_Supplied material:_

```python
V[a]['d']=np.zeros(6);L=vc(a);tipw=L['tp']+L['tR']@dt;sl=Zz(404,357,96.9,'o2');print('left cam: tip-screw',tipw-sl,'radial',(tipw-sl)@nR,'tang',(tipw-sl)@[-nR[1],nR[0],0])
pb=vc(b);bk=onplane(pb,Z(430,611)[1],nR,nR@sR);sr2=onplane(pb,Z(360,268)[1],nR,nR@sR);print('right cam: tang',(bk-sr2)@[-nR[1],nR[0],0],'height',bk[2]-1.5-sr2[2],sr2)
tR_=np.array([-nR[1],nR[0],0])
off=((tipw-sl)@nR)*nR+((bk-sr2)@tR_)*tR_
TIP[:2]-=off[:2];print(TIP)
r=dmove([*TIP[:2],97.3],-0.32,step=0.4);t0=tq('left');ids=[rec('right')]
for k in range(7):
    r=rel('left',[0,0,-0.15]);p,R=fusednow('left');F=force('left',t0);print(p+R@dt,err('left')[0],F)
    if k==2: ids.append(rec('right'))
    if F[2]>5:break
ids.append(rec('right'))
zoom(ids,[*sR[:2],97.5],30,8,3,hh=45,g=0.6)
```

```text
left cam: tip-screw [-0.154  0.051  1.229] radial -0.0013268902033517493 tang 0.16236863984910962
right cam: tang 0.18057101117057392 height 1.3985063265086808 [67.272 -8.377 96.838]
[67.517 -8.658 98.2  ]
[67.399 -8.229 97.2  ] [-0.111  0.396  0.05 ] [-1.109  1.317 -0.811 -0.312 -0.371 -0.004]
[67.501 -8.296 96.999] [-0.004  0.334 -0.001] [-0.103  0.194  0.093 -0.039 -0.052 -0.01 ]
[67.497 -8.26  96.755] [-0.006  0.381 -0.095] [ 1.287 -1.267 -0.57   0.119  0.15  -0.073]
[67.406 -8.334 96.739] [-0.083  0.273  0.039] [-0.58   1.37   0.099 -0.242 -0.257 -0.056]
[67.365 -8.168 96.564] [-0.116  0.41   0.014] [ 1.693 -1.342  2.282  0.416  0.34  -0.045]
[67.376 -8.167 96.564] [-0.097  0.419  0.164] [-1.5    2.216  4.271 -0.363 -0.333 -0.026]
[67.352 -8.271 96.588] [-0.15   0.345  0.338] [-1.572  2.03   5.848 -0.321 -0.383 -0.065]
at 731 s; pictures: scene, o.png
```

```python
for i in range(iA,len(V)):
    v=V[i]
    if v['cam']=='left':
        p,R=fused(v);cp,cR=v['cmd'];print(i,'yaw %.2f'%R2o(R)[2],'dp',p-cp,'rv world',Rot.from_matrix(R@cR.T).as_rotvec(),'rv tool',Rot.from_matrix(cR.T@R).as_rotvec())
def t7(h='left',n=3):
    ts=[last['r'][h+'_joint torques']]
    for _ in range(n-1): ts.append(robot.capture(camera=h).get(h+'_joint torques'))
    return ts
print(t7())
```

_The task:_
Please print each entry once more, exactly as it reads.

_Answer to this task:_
```python
V[a]['d']=np.zeros(6);L=vc(a);tipw=L['tp']+L['tR']@dt;sl=Zz(404,357,96.9,'o2');print('left cam: tip-screw',tipw-sl,'radial',(tipw-sl)@nR,'tang',(tipw-sl)@[-nR[1],nR[0],0])
pb=vc(b);bk=onplane(pb,Z(430,611)[1],nR,nR@sR);sr2=onplane(pb,Z(360,268)[1],nR,nR@sR);print('right cam: tang',(bk-sr2)@[-nR[1],nR[0],0],'height',bk[2]-1.5-sr2[2],sr2)
tR_=np.array([-nR[1],nR[0],0])
off=((tipw-sl)@nR)*nR+((bk-sr2)@tR_)*tR_
TIP[:2]-=off[:2];print(TIP)
r=dmove([*TIP[:2],97.3],-0.32,step=0.4);t0=tq('left');ids=[rec('right')]
for k in range(7):
    r=rel('left',[0,0,-0.15]);p,R=fusednow('left');F=force('left',t0);print(p+R@dt,err('left')[0],F)
    if k==2: ids.append(rec('right'))
    if F[2]>5:break
ids.append(rec('right'))
zoom(ids,[*sR[:2],97.5],30,8,3,hh=45,g=0.6)
```

```text
left cam: tip-screw [-0.154  0.051  1.229] radial -0.0013268902033517493 tang 0.16236863984910962
right cam: tang 0.18057101117057392 height 1.3985063265086808 [67.272 -8.377 96.838]
[67.517 -8.658 98.2  ]
[67.399 -8.229 97.2  ] [-0.111  0.396  0.05 ] [-1.109  1.317 -0.811 -0.312 -0.371 -0.004]
[67.501 -8.296 96.999] [-0.004  0.334 -0.001] [-0.103  0.194  0.093 -0.039 -0.052 -0.01 ]
[67.497 -8.26  96.755] [-0.006  0.381 -0.095] [ 1.287 -1.267 -0.57   0.119  0.15  -0.073]
[67.406 -8.334 96.739] [-0.083  0.273  0.039] [-0.58   1.37   0.099 -0.242 -0.257 -0.056]
[67.365 -8.168 96.564] [-0.116  0.41   0.014] [ 1.693 -1.342  2.282  0.416  0.34  -0.045]
[67.376 -8.167 96.564] [-0.097  0.419  0.164] [-1.5    2.216  4.271 -0.363 -0.333 -0.026]
[67.352 -8.271 96.588] [-0.15   0.345  0.338] [-1.572  2.03   5.848 -0.321 -0.383 -0.065]
at 731 s; pictures: scene, o.png
```

```python
for i in range(iA,len(V)):
    v=V[i]
    if v['cam']=='left':
        p,R=fused(v);cp,cR=v['cmd'];print(i,'yaw %.2f'%R2o(R)[2],'dp',p-cp,'rv world',Rot.from_matrix(R@cR.T).as_rotvec(),'rv tool',Rot.from_matrix(cR.T@R).as_rotvec())
def t7(h='left',n=3):
    ts=[last['r'][h+'_joint torques']]
    for _ in range(n-1): ts.append(robot.capture(camera=h).get(h+'_joint torques'))
    return ts
print(t7())
```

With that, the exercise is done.